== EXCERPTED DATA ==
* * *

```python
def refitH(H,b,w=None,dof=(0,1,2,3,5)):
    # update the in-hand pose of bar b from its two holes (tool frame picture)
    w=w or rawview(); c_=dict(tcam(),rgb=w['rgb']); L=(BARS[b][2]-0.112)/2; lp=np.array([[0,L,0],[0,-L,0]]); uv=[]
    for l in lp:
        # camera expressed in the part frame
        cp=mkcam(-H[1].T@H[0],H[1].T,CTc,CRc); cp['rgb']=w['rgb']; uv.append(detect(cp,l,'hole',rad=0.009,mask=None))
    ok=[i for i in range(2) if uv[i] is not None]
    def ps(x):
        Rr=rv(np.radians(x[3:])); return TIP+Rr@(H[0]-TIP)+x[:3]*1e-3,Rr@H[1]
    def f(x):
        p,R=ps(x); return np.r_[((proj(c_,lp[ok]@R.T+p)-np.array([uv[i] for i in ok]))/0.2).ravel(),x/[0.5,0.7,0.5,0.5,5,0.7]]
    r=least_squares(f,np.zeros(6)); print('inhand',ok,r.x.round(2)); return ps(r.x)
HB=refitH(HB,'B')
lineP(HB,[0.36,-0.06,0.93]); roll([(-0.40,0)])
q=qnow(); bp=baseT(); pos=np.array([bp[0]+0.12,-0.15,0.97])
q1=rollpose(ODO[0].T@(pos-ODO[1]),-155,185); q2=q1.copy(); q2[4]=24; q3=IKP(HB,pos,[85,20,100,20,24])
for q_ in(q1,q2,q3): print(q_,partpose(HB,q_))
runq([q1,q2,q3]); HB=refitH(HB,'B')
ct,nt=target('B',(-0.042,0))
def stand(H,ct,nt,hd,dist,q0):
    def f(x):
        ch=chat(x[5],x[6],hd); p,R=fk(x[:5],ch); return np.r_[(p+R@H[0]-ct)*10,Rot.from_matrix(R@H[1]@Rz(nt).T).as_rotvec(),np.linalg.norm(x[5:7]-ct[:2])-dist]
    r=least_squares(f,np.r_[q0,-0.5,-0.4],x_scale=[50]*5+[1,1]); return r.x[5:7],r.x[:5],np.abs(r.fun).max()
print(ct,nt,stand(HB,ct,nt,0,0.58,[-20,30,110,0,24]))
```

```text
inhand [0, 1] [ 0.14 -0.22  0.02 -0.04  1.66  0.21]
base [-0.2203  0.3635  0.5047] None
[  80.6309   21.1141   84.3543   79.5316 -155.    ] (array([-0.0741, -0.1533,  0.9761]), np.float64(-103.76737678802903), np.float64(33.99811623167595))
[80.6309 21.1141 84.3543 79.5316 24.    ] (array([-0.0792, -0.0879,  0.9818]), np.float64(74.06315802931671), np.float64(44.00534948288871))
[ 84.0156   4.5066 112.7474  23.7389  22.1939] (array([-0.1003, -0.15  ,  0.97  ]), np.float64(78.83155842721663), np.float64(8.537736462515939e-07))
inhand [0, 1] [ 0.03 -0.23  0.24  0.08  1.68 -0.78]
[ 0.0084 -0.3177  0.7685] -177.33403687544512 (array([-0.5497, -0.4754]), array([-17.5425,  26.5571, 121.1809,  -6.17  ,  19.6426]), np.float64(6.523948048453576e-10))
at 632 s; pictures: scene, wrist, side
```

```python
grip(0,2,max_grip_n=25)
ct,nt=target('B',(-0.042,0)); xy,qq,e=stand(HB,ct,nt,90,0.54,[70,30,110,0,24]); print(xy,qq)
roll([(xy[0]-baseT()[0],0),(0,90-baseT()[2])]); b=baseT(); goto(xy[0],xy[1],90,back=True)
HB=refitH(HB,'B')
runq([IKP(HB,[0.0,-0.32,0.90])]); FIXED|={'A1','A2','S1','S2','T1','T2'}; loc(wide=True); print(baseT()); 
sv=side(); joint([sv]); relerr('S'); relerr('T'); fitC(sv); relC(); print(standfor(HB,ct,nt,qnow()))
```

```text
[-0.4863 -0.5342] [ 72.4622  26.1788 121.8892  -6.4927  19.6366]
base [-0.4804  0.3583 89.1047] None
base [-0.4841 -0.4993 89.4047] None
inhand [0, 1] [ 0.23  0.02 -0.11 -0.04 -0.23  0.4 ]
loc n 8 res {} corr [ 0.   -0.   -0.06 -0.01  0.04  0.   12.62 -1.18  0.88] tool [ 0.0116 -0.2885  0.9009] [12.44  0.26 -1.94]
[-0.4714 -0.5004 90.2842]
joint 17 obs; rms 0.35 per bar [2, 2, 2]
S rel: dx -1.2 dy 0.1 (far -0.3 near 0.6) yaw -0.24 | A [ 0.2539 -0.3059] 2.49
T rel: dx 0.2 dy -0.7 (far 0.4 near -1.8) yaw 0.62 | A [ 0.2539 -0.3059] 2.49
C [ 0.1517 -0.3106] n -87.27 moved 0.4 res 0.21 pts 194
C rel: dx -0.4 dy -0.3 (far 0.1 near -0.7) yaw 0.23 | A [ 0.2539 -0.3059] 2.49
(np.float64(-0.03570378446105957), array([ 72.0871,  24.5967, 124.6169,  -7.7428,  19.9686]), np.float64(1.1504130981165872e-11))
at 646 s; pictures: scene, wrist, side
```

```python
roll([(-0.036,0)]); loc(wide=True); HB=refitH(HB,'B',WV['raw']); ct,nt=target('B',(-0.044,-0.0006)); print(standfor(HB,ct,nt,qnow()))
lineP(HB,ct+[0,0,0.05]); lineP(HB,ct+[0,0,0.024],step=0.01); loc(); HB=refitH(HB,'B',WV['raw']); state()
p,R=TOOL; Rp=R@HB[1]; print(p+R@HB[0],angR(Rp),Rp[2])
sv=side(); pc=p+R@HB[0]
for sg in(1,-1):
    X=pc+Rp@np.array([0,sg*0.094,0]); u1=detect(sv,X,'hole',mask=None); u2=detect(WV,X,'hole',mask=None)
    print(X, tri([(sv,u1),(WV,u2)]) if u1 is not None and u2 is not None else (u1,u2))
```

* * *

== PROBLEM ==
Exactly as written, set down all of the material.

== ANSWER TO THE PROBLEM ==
```python
def refitH(H,b,w=None,dof=(0,1,2,3,5)):
    # update the in-hand pose of bar b from its two holes (tool frame picture)
    w=w or rawview(); c_=dict(tcam(),rgb=w['rgb']); L=(BARS[b][2]-0.112)/2; lp=np.array([[0,L,0],[0,-L,0]]); uv=[]
    for l in lp:
        # camera expressed in the part frame
        cp=mkcam(-H[1].T@H[0],H[1].T,CTc,CRc); cp['rgb']=w['rgb']; uv.append(detect(cp,l,'hole',rad=0.009,mask=None))
    ok=[i for i in range(2) if uv[i] is not None]
    def ps(x):
        Rr=rv(np.radians(x[3:])); return TIP+Rr@(H[0]-TIP)+x[:3]*1e-3,Rr@H[1]
    def f(x):
        p,R=ps(x); return np.r_[((proj(c_,lp[ok]@R.T+p)-np.array([uv[i] for i in ok]))/0.2).ravel(),x/[0.5,0.7,0.5,0.5,5,0.7]]
    r=least_squares(f,np.zeros(6)); print('inhand',ok,r.x.round(2)); return ps(r.x)
HB=refitH(HB,'B')
lineP(HB,[0.36,-0.06,0.93]); roll([(-0.40,0)])
q=qnow(); bp=baseT(); pos=np.array([bp[0]+0.12,-0.15,0.97])
q1=rollpose(ODO[0].T@(pos-ODO[1]),-155,185); q2=q1.copy(); q2[4]=24; q3=IKP(HB,pos,[85,20,100,20,24])
for q_ in(q1,q2,q3): print(q_,partpose(HB,q_))
runq([q1,q2,q3]); HB=refitH(HB,'B')
ct,nt=target('B',(-0.042,0))
def stand(H,ct,nt,hd,dist,q0):
    def f(x):
        ch=chat(x[5],x[6],hd); p,R=fk(x[:5],ch); return np.r_[(p+R@H[0]-ct)*10,Rot.from_matrix(R@H[1]@Rz(nt).T).as_rotvec(),np.linalg.norm(x[5:7]-ct[:2])-dist]
    r=least_squares(f,np.r_[q0,-0.5,-0.4],x_scale=[50]*5+[1,1]); return r.x[5:7],r.x[:5],np.abs(r.fun).max()
print(ct,nt,stand(HB,ct,nt,0,0.58,[-20,30,110,0,24]))
```

```text
inhand [0, 1] [ 0.14 -0.22  0.02 -0.04  1.66  0.21]
base [-0.2203  0.3635  0.5047] None
[  80.6309   21.1141   84.3543   79.5316 -155.    ] (array([-0.0741, -0.1533,  0.9761]), np.float64(-103.76737678802903), np.float64(33.99811623167595))
[80.6309 21.1141 84.3543 79.5316 24.    ] (array([-0.0792, -0.0879,  0.9818]), np.float64(74.06315802931671), np.float64(44.00534948288871))
[ 84.0156   4.5066 112.7474  23.7389  22.1939] (array([-0.1003, -0.15  ,  0.97  ]), np.float64(78.83155842721663), np.float64(8.537736462515939e-07))
inhand [0, 1] [ 0.03 -0.23  0.24  0.08  1.68 -0.78]
[ 0.0084 -0.3177  0.7685] -177.33403687544512 (array([-0.5497, -0.4754]), array([-17.5425,  26.5571, 121.1809,  -6.17  ,  19.6426]), np.float64(6.523948048453576e-10))
at 632 s; pictures: scene, wrist, side
```

```python
grip(0,2,max_grip_n=25)
ct,nt=target('B',(-0.042,0)); xy,qq,e=stand(HB,ct,nt,90,0.54,[70,30,110,0,24]); print(xy,qq)
roll([(xy[0]-baseT()[0],0),(0,90-baseT()[2])]); b=baseT(); goto(xy[0],xy[1],90,back=True)
HB=refitH(HB,'B')
runq([IKP(HB,[0.0,-0.32,0.90])]); FIXED|={'A1','A2','S1','S2','T1','T2'}; loc(wide=True); print(baseT()); 
sv=side(); joint([sv]); relerr('S'); relerr('T'); fitC(sv); relC(); print(standfor(HB,ct,nt,qnow()))
```

```text
[-0.4863 -0.5342] [ 72.4622  26.1788 121.8892  -6.4927  19.6366]
base [-0.4804  0.3583 89.1047] None
base [-0.4841 -0.4993 89.4047] None
inhand [0, 1] [ 0.23  0.02 -0.11 -0.04 -0.23  0.4 ]
loc n 8 res {} corr [ 0.   -0.   -0.06 -0.01  0.04  0.   12.62 -1.18  0.88] tool [ 0.0116 -0.2885  0.9009] [12.44  0.26 -1.94]
[-0.4714 -0.5004 90.2842]
joint 17 obs; rms 0.35 per bar [2, 2, 2]
S rel: dx -1.2 dy 0.1 (far -0.3 near 0.6) yaw -0.24 | A [ 0.2539 -0.3059] 2.49
T rel: dx 0.2 dy -0.7 (far 0.4 near -1.8) yaw 0.62 | A [ 0.2539 -0.3059] 2.49
C [ 0.1517 -0.3106] n -87.27 moved 0.4 res 0.21 pts 194
C rel: dx -0.4 dy -0.3 (far 0.1 near -0.7) yaw 0.23 | A [ 0.2539 -0.3059] 2.49
(np.float64(-0.03570378446105957), array([ 72.0871,  24.5967, 124.6169,  -7.7428,  19.9686]), np.float64(1.1504130981165872e-11))
at 646 s; pictures: scene, wrist, side
```

```python
roll([(-0.036,0)]); loc(wide=True); HB=refitH(HB,'B',WV['raw']); ct,nt=target('B',(-0.044,-0.0006)); print(standfor(HB,ct,nt,qnow()))
lineP(HB,ct+[0,0,0.05]); lineP(HB,ct+[0,0,0.024],step=0.01); loc(); HB=refitH(HB,'B',WV['raw']); state()
p,R=TOOL; Rp=R@HB[1]; print(p+R@HB[0],angR(Rp),Rp[2])
sv=side(); pc=p+R@HB[0]
for sg in(1,-1):
    X=pc+Rp@np.array([0,sg*0.094,0]); u1=detect(sv,X,'hole',mask=None); u2=detect(WV,X,'hole',mask=None)
    print(X, tri([(sv,u1),(WV,u2)]) if u1 is not None and u2 is not None else (u1,u2))
```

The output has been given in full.